The reason for that check is not one of security, but of definition. The verification algorithm entails computing the point $u_1 G + u_2 Q_A$, and use its $x$ coordinate to compare it with the value $r$ (modulo $q$). The "point-at-infinity" (the neutral element on the curve) does not have any coordinate $x$ or $y$, since that point is not part of the plane. Thus, what should happen when a point-at-infinity is obtained is unclear; the rule you cite solves the issue by mandating a signature rejection.
If you remove that rule, then what happens depends a lot on the implementation: rule or not rule, the point-at-infinity still has no coordinates $x$ and $y$. A correct implementation should still refuse to output any value in such a case, and report an error. An incorrect implementation may do... about anything. Including accepting the signature as "valid".
In practice, signature verification is done as:
- $w = s^{-1} \mod q$
- $u_1 = h(m) w \mod q$
- $u_2 = rw \mod q$
- compute the point $u_1 G + u_2 Q_A$
The values $u_1$ and $u_2$ can be recomputed by anybody. Thus, in order to produce a signature $(r,s)$ such that the point-at-infinity is obtained, one of the two following must hold:
- $u_1 = u_2 = 0$
- $u_2 \neq 0$ and $u_1 = -x_A u_2$ (with $x_A$ being the private key)
The second case thus requires knowledge of the private key $x_A$, which is, by definition, unknown to the attacker. And, for the first case, it requires $h(m) = 0 \bmod q$, and simply finding a message $m$ that fits that property is a preimage attack on the hash function, with average cost $O(q)$, thus nominally unfeasible with existing technology.

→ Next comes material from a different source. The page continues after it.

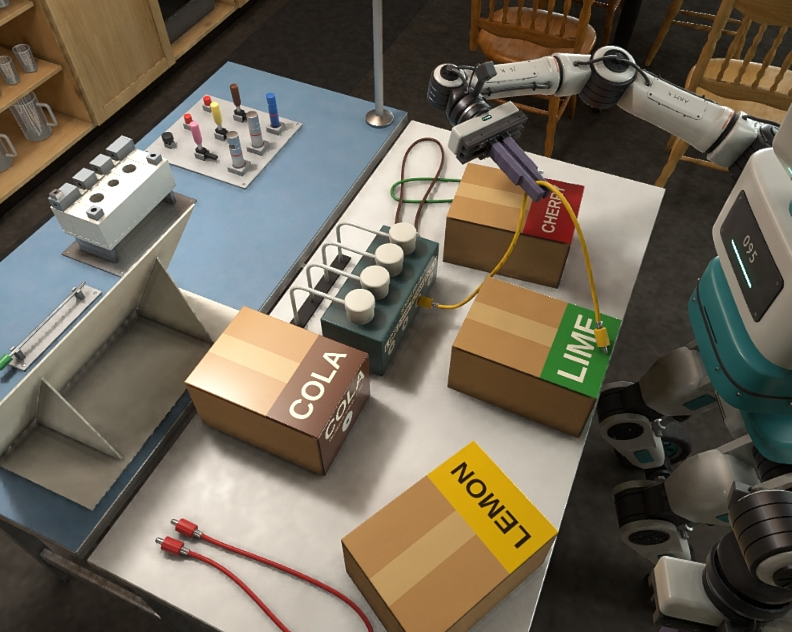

What might happen with a real-world careless implementation is the following:
The computations on curve points are done with projective coordinates. Each point $(x,y)$ is represented by a triplet $(X:Y:Z)$ such that $x = X/Z$ and $y= Y/Z$. This is a classic representation that allows the use of efficient formulas. The point-at-infinity is then represented by $Z = 0$.
The inversion of $s$ during verification ($w = s^{-1}$) is done with modular exponentiation ($w = s^{q-2} \bmod q$). This is not the fastest possible inversion algorithm, but it is easier to implement than an extended GCD.
The implementer, having obtained the point in projective coordinates $(X:Y:Z)$, instead of computing $x = X/Z$ and then comparing it with $r$, finds it smart to check that $X = Zr$, which avoids an inversion.
Under these three conditions, the "signature" $(r,s) = (0,0)$ will be accepted as valid, systematically, for all public keys and all messages! Note that this entails an implementation that gets it wrong twice:
- the implementation gleefully computes $1/s$ for $s = 0$ (and obtains $0$);
- the verification on the final $x$ is done without checking that the point is not, indeed, the point-at-infinity.
It is an unfortunate fact that such implementations have existed (I won't give names).